What is Parkour ? Parkour is the "spartipline" (sport+art+discipline)
of fluidly moving through your environment with the use of vaults to
overcome obstacles. There are two types of Parkour.
Traditional Parkour and Free Style Parkour a.k.a. Freerunning
In Traditional Parkour, which is also known as "functional parkour",
you attempt to get from point A to point B as quickly and efficiently
as possible.
In Free Style Parkour/FreeRunning acrobatics are incorporated into and
added to the traditional vaults. The focus of Free Running is
style and demonstration.
I became a traucer/freerunner in 2005 after seeing a David Belle video.
I was fascinated, primarily because I had never seen or heard of
Parkour and immediately saw it as the definition of what I had been
doing all of my life. When I was in 1st grade I along with a few
friends learned how to do backflips on the playground. By fourth
grade we were flipping off of the six foot tall, baseball field fence.
Parkour was now a reason, even in my twenty somethings, to start
treating my neighborhood and the world like a playground. After
all, why don't they make playgrounds for adults anyway?
The very day that I saw that first David Belle and then Sabastian
Foucan video, Jimmy Hyslope and I went out and started doing PK.
The following videos include footage from that day and beyond.

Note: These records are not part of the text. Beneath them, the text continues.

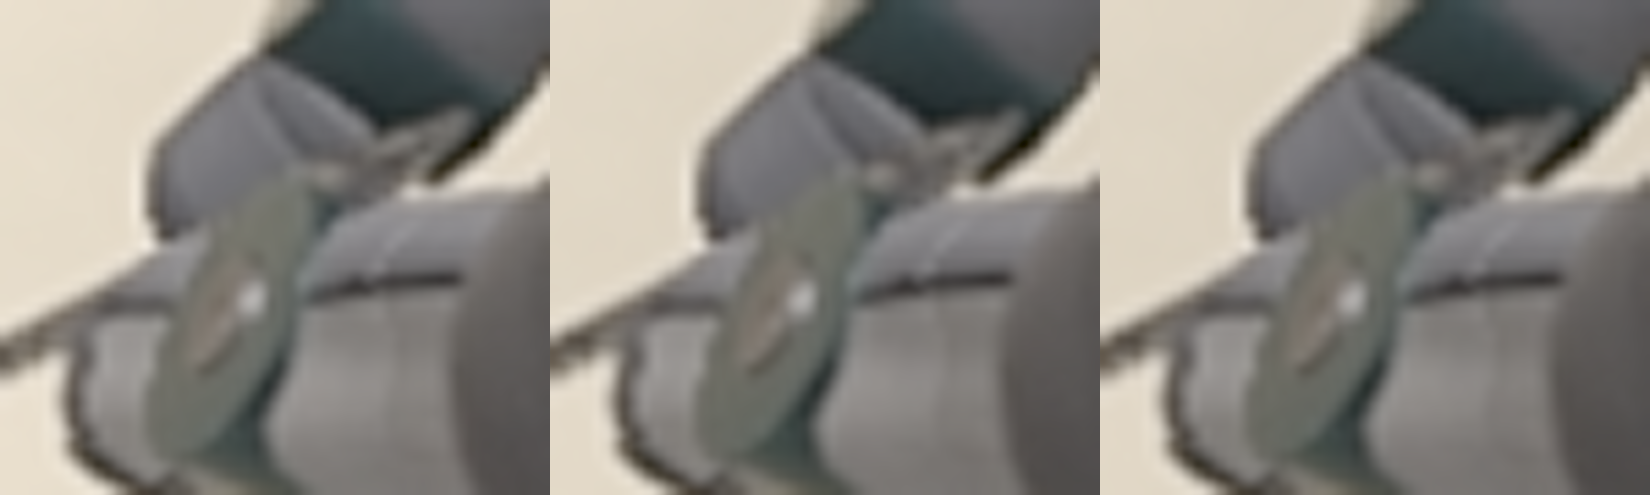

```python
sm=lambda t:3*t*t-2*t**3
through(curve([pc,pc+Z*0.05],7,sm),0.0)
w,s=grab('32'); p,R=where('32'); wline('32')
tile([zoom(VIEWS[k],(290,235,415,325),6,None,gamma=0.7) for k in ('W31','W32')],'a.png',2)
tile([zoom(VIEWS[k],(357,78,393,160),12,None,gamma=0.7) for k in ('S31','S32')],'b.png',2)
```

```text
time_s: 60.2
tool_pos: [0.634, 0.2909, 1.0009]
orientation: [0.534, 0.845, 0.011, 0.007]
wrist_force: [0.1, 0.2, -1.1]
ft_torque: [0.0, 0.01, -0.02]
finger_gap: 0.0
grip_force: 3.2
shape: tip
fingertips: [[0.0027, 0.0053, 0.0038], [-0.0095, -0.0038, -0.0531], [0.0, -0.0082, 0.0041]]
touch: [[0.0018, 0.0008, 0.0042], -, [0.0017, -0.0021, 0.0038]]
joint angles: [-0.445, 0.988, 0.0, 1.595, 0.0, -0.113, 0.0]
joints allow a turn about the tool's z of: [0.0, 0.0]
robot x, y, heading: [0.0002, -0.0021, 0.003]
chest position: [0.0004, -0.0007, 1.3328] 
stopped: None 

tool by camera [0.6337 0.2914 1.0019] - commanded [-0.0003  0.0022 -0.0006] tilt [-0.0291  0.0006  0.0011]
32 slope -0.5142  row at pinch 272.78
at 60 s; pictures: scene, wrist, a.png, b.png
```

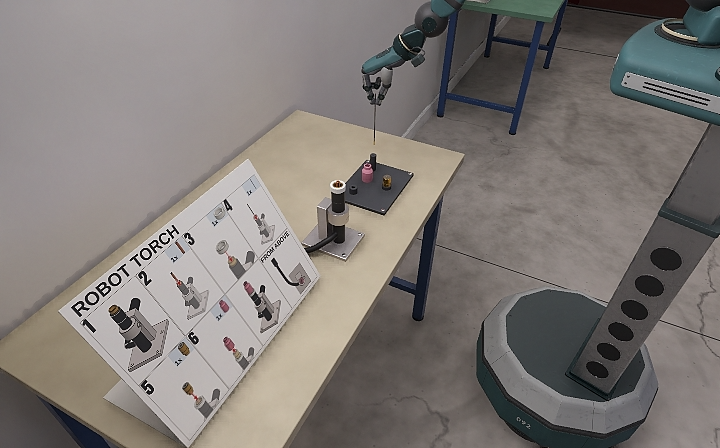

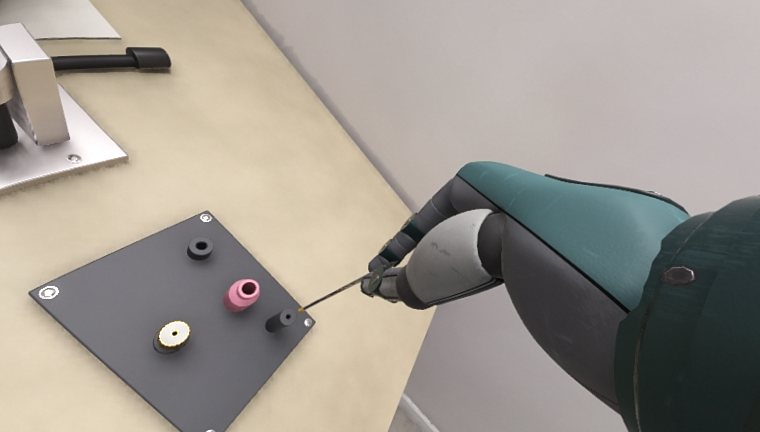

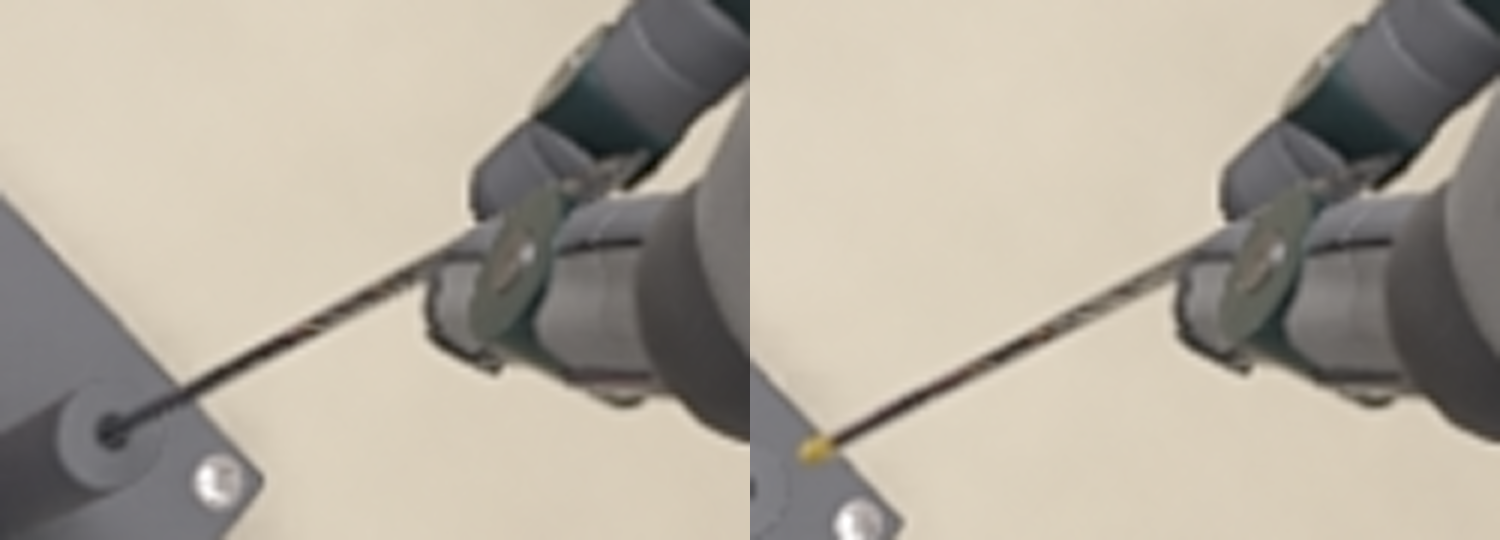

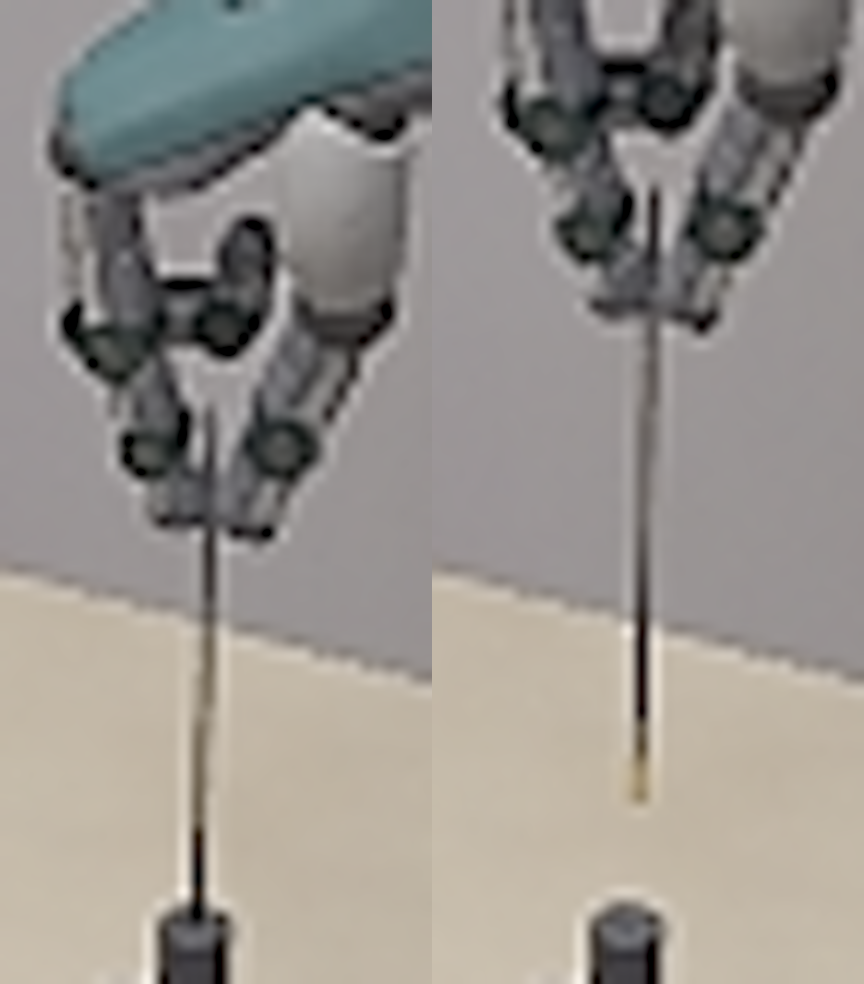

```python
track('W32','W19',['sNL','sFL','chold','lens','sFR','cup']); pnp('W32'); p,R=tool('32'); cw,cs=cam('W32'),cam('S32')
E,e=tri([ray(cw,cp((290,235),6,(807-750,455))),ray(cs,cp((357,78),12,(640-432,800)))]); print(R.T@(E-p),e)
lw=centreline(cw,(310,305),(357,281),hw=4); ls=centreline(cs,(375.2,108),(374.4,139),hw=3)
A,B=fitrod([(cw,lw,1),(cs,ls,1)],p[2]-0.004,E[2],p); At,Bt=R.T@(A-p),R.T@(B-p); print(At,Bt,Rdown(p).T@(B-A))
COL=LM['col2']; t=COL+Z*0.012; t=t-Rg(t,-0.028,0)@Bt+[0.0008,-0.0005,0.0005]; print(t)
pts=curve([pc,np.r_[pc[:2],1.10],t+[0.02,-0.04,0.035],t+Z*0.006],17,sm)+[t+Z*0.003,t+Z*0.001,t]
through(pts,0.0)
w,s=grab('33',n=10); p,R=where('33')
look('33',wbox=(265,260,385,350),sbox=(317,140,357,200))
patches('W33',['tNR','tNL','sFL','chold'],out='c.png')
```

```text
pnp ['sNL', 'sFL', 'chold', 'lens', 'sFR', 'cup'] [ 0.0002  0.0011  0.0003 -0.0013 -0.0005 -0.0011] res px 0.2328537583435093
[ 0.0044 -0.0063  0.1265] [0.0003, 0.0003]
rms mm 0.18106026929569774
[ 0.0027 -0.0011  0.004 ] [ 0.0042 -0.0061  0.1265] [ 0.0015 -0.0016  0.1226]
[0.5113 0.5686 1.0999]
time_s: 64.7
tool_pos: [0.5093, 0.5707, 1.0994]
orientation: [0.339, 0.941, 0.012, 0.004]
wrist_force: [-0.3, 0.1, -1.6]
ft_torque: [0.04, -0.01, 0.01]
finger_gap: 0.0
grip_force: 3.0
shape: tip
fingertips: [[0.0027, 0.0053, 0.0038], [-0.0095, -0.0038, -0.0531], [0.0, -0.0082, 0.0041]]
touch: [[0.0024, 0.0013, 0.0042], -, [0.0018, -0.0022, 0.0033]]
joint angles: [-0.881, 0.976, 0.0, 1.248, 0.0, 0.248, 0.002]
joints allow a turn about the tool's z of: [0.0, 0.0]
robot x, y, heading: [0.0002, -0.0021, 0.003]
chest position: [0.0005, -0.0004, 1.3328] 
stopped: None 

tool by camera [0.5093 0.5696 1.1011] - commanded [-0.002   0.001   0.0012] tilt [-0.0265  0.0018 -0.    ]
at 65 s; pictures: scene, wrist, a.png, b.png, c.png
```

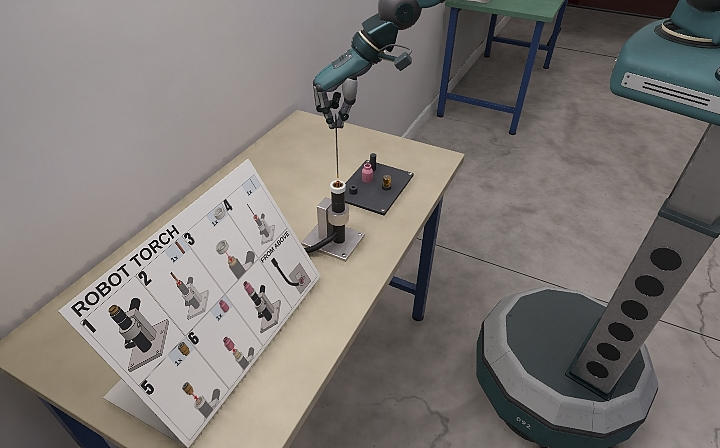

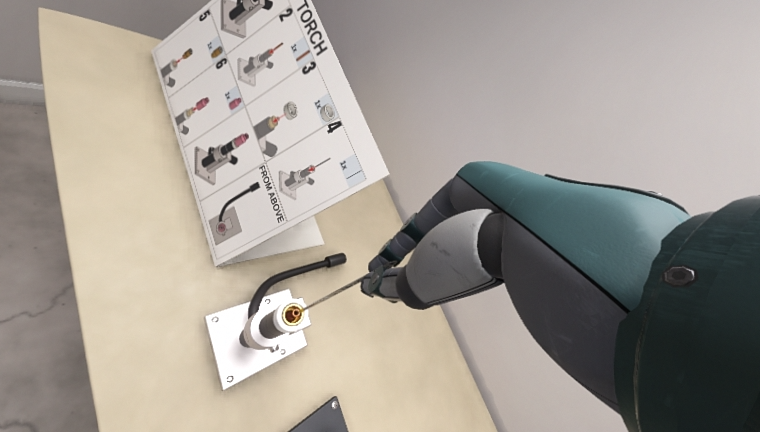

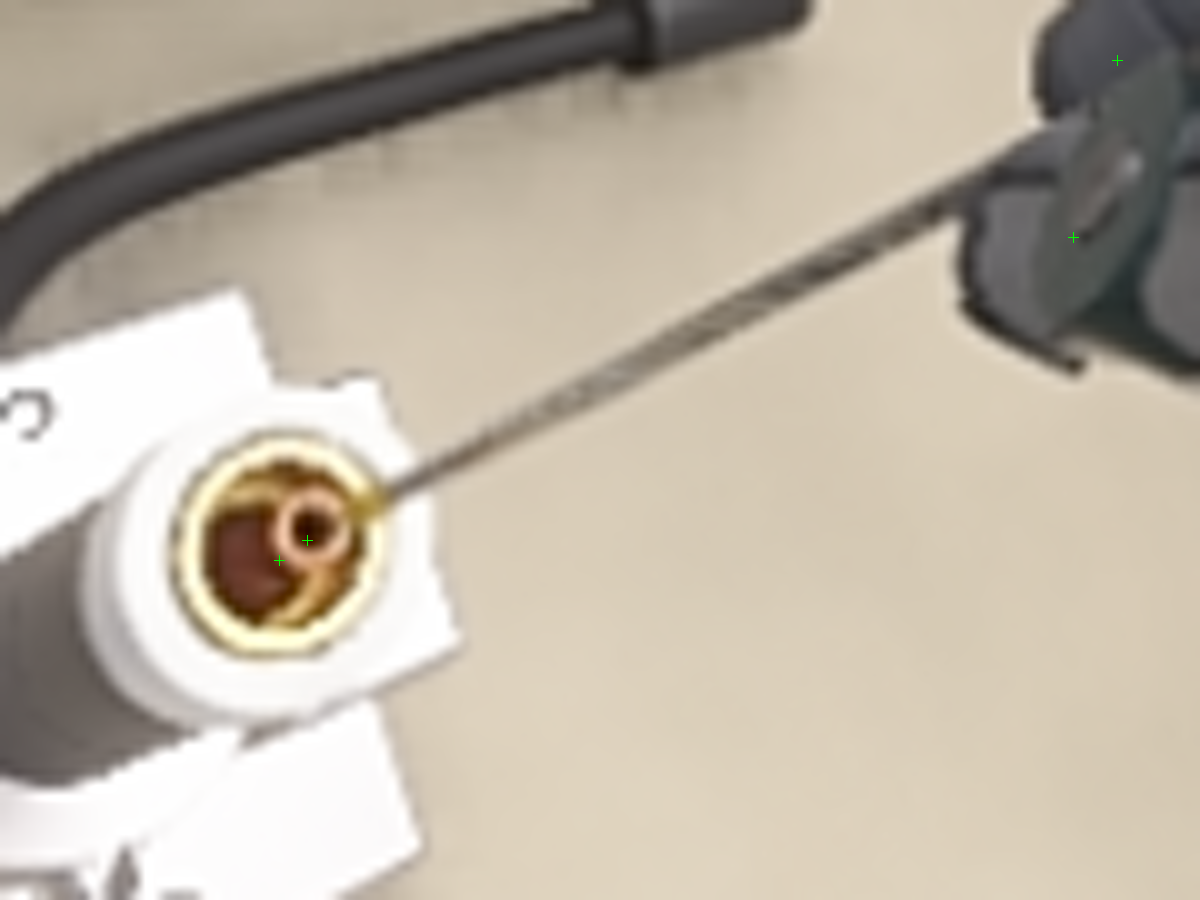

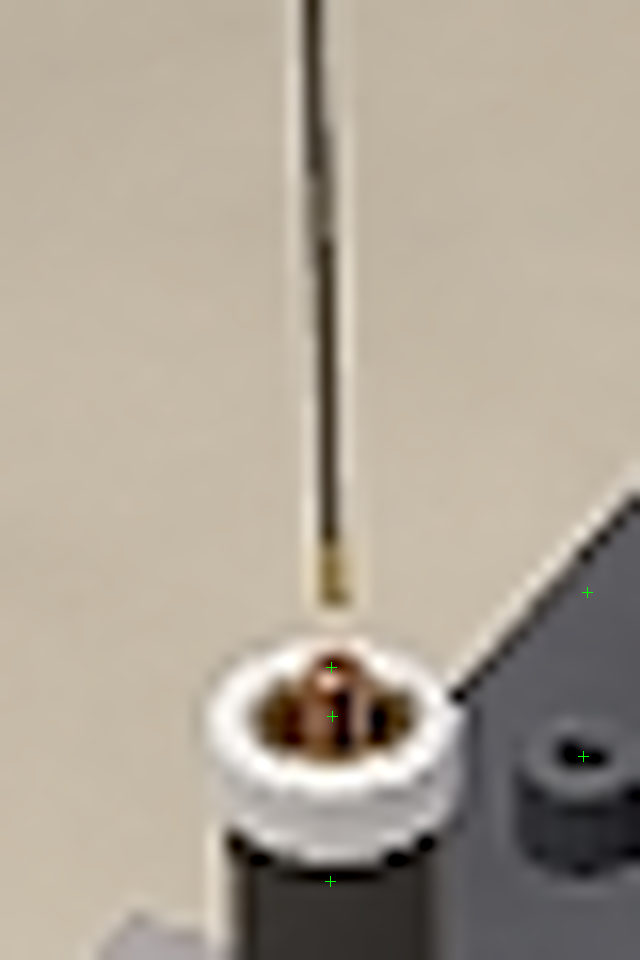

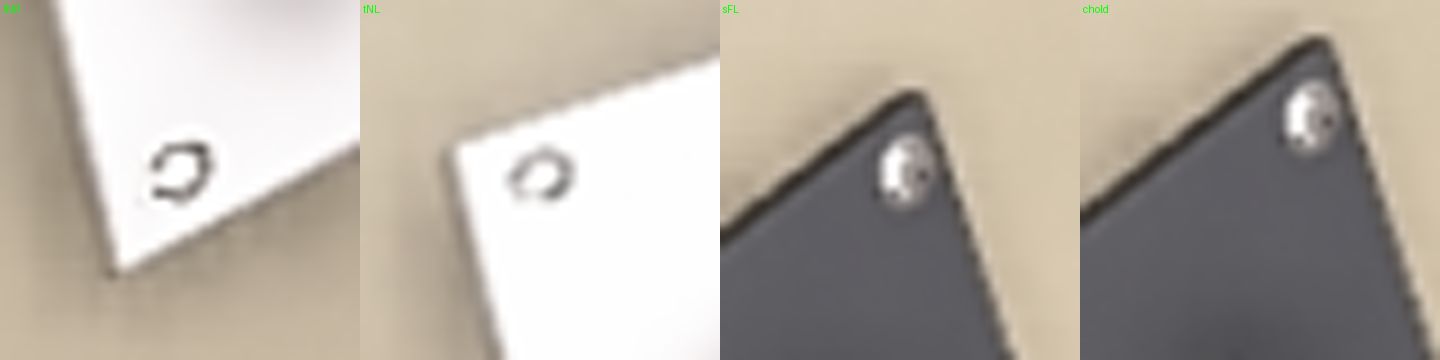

Some of the clips are of me practicing vaults and flips in my
backyard. Much of the footage is of my first year of Parkour, a
year in which I found a Parkour "meet-up" group and about three of us
formed Texas Parkour. Each weekend we would meet in Austin or San
Antonio to freerun and once a month we would go to a new city. A
year after Texas Parkour was originally formed we began having 30-40
free runners show up every weekend for jam sessions and had become the
subject of several documentaries and news reports.
**
"Parkour is not flips." I wish I had a dollar for every time I heard
someone say this. If you look at one of my youtube videos we are
at a gym jam were we had a front flip competition to see who could
cover the most distance with a front flip. Almost every comment
on that video is, "Parkour is not flips." I have two things to
say to that: first, telling me that is like telling an artist he can't
use color in his art. Secondly, I find that usually those who
make that statement can't even do flips! If they could they would use
them. So to reiterate, read the definition of Parkour and read
that art is part at its core. Parkour is an expression of
movement and hey, its just plain fun. The one who wants to put
rules on fun is...well, not very fun.
****About
these videos. Wow do they look amateur-ish! Not just the edit but a lot
of the Parkour itself. But alas, it is all the footage I can find
right now and I had to get something up here in order to continue my
goals of chronicling michaellytle. So thanks for enjoying!